On Tuesday, Jan. 17, 2012, Salt Lake Community College presented Mildred Sparks, director of the Faculty Teaching and Learning Center, and Dr. Howard Chuck Foster with the Martin Luther King Humanitarian Award.
The award was part of a larger celebration of Martin Luther King Jr. Day that included “The Meeting,” a play performed from January 12 to January 14, an address by Dr. Anthony Farley, the 2012 Martin Luther King Human Rights Distinguished Speaker on January 17 and an open forum discussion on Thursday, January 19.
“Martin Luther King was guided in his mission as a revolutionary by love,” Farley said.
Farley’s Tuesday address focused on the structures that King faced while working toward civil rights.
“Love has a structure. Relationships have a structure. Violence has a structure,” Farley said. It is the structural violence that King recognized as the evil of our time.
The trinity that King identified in the structure of violence was greed, which Farley equated to capitalism, militarism and racism.

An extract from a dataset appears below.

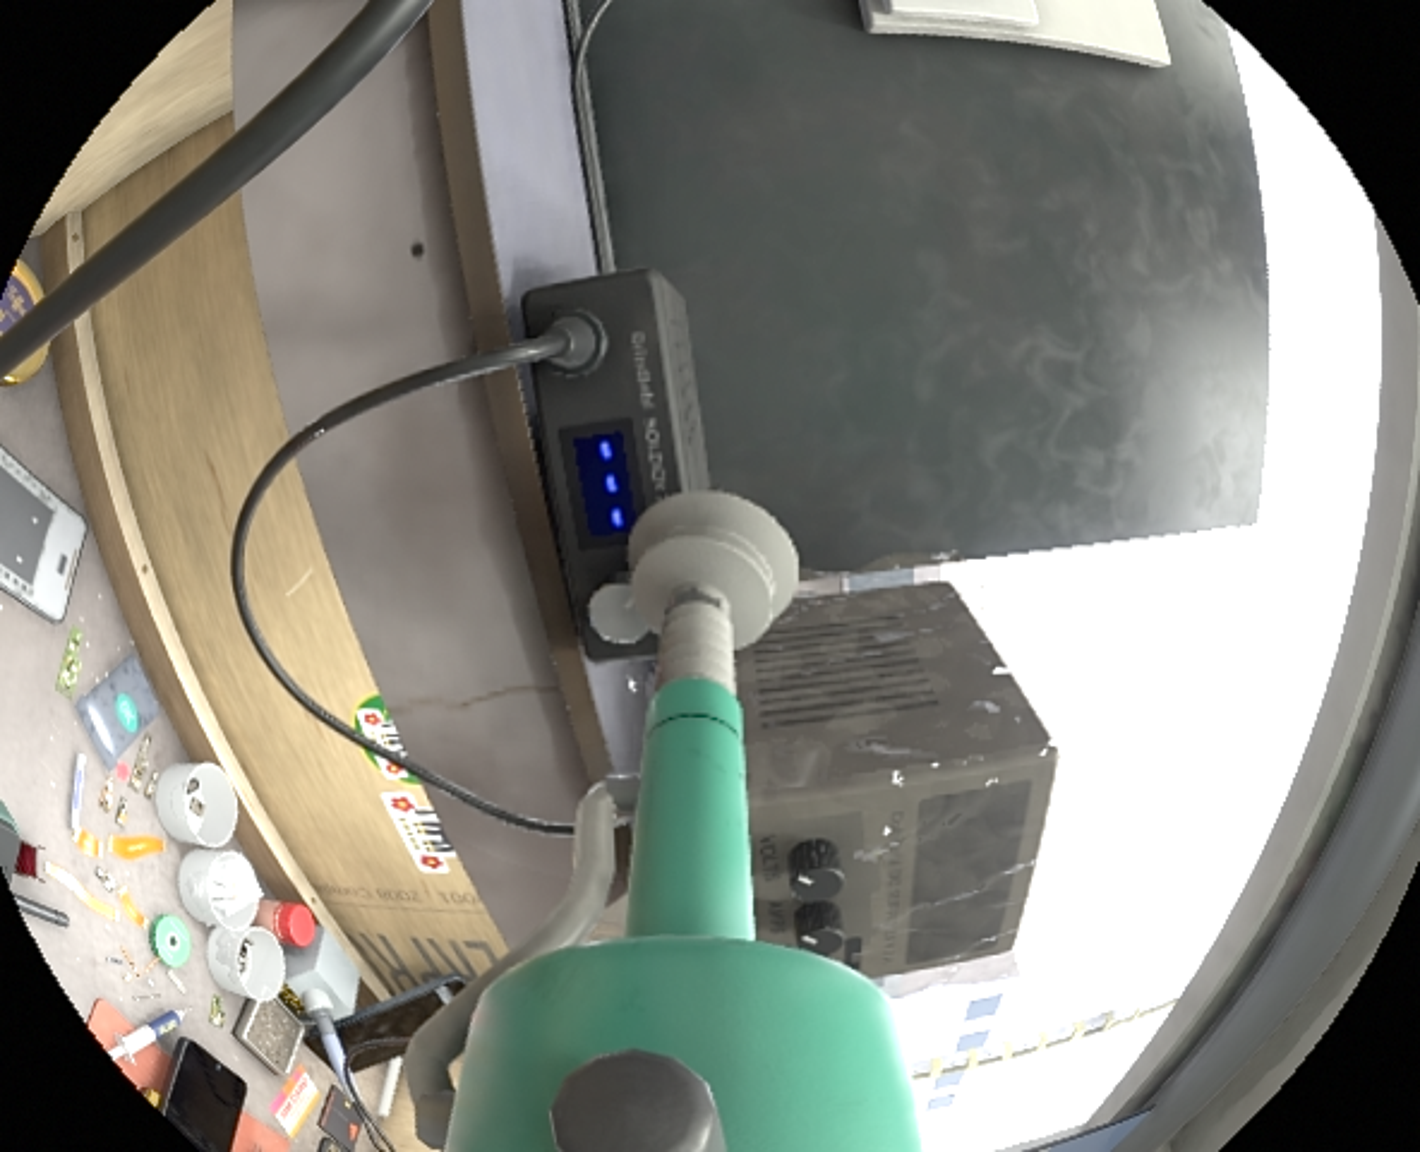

Farley said you can’t get rid of just one because they all work together to oppose love.
Farley believes that the country should celebrate King by remembering those things which were central to King’s mission. King believed that everyone should have a guaranteed job and those unable to work should have a guaranteed income.
“It should fall like the quality of mercy,” Farley said.

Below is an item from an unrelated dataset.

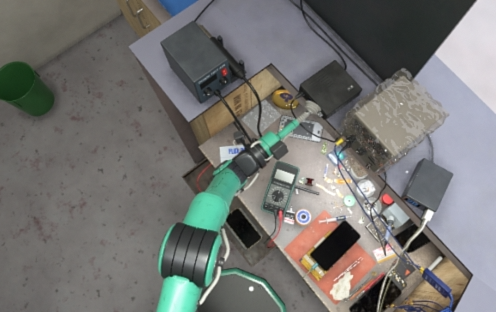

King was also for rigid quotas at all levels of business, not just the lower levels but upper management as well. Farley said it would be corrupt to leave them out.

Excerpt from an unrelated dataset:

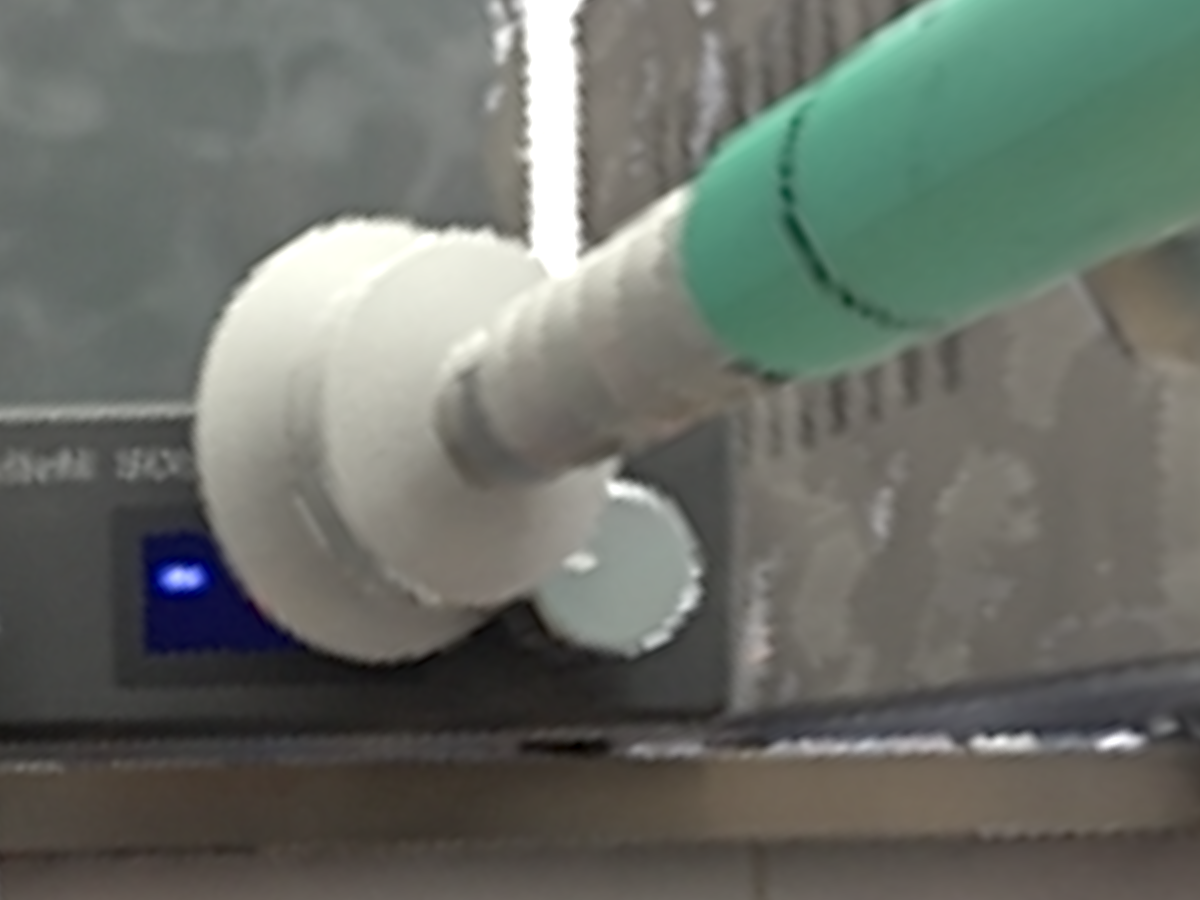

The concept that King put forward is called the “Beloved Community,” in which everyone was guaranteed a vote in addition to the job, income and affirmative action at all levels.
At the Open Forum Session on Thursday, Dean John McCormick participated in a conversation with Farley and the audience.
“King’s legacy has been corrupted,” Farley said. “It has been made to serve those powers and principalities that he was opposing.”
Farley said that money is allowed to dictate how people’s lives will be. It makes people sit in the back and not have health care because very few of us challenge money.
He returned to the idea of the trilogy of racism, capitalism and militarism and how the all contribute to segregating people even in a society that thinks segregation is over.
Farley characterized King’s speech on April 4, 1967 as King’s Gethsemane. King knew he wouldn’t live for long after the speech. He was killed exactly one year later, on April 4, 1968.
“For King, the mission of the Christian is to take up the cross,” said Farley. To celebrate the holiday, Farley said we can’t bury the living message, which is one of radical change.
“The country thinks of itself as a Christian country,” said Farley. Yet, there is this god of the market and he works through our greed. “Isn’t that Satan?”
While money segregates us in housing, in education, in health and in literacy, Farley was still hopeful that things can get better.
“Things are always possible,” said Farley, “and they happen in a moment.”